I check my phone. I look at the numbers on the clock but they still make no sense to me. Ian is lying on the couch with his eyes closed.
I decide to lie next to him.
We kiss and it’s a longer kiss than when we were on Elm Street. I can feel every nerve in my body. It’s like Ian’s kiss is a million times more powerful than my mother’s stupid bell. I’m breathless when we finish.
“Wow,” I say.
“Yeah,” Ian says.
I am out of my tunnel here, lying in the crook of his arm, curled in on his body. I can feel him breathing. I can hear his heartbeat. The grin on my face won’t calm down. It may be bigger than ever.
I don’t know what I’m doing. He’s just lying here and I’m just lying here but something makes me reach down and touch his penis. I think of the word penis and start laughing slowly.

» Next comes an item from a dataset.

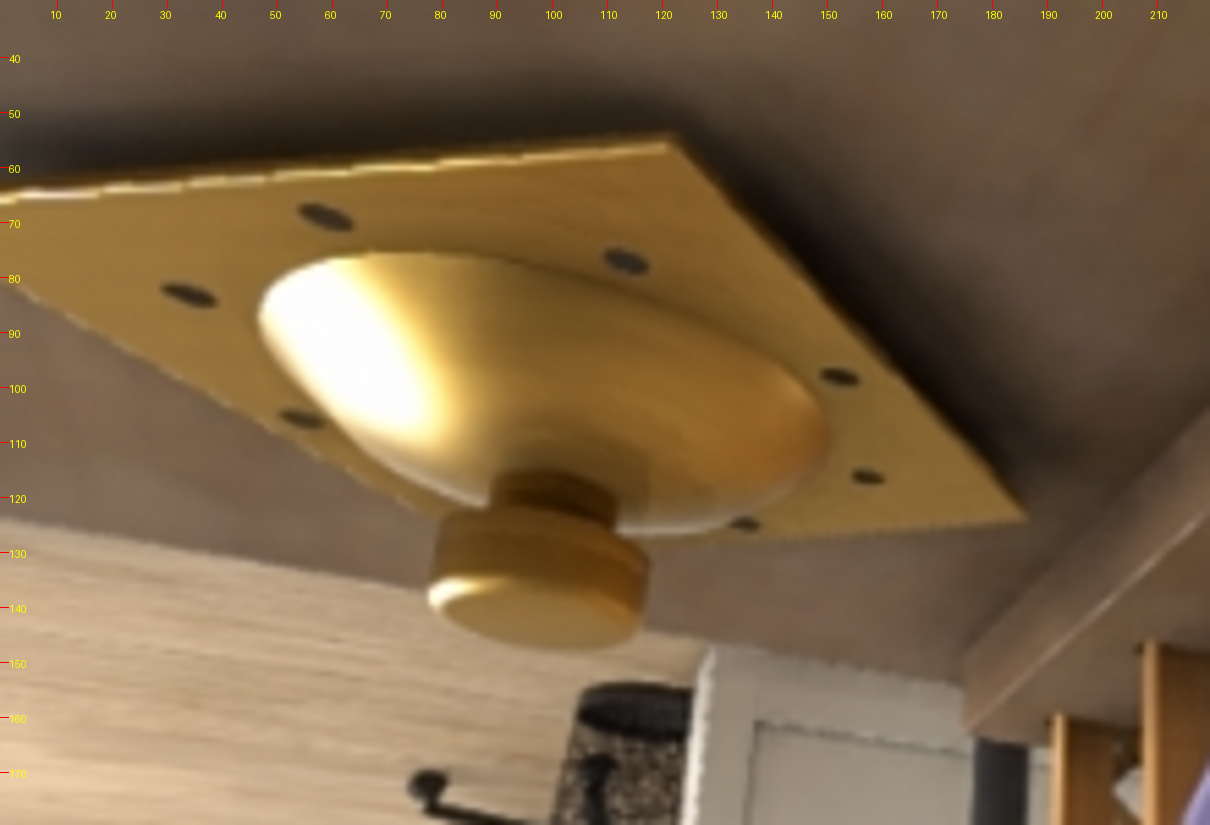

The laugh builds and I don’t take my hand off, but I squeeze it with each giggle and Ian laughs, too, and we’re lying on his couch, me with my hand on his penis, laughing, when my phone rings again. My hand hesitates. In order to reach my phone I will have to take my hand off Ian’s penis and I really don’t want to because it’s growing in my hand and that’s far more interesting than anything anyone could tell me on my phone.
“You getting that?”
“No.”
We fall into a hysterical fit and Ian nearly falls off the couch but I hold him steady by his penis. The phone rings again and it makes us laugh until I feel like I’m going to pee in my pants and I leave the ringing phone on the coffee table and make my way to Ian’s downstairs bathroom.
“It won’t stop ringing!” he screams as I’m peeing. I try to block it out and stare at the two green hand towels on the rail in front of me. The towels breathe as I breathe. The floor is a sea of movement and I glance up at the towels and then back at the floor and I realize that I’m tripping my balls off—the way my clients have described it to me. And then I remember touching Ian’s penis and I laugh so hard I fart and that makes me laugh even harder, so I pee more.
I finally finish and wash my hands for what feels like twenty minutes, and I come back to the living room and my phone is still ringing and Ian’s hard-on went away because he’s holding my phone, staring at it.
“I think you should read your texts,” he says.
“Your towels breathe,” I say.
“No. Seriously,” he says, but he’s laughing while he says it so I don’t take him seriously.
I can only read one text. The latest one. It’s from my mom. It says: When u get home we have to talk about spending time with that boy.
I read the last part aloud in a white dickhead voice. “We have to talk about spending time with that boy.”
Ian and I fall off the couch laughing even though nothing about this is funny.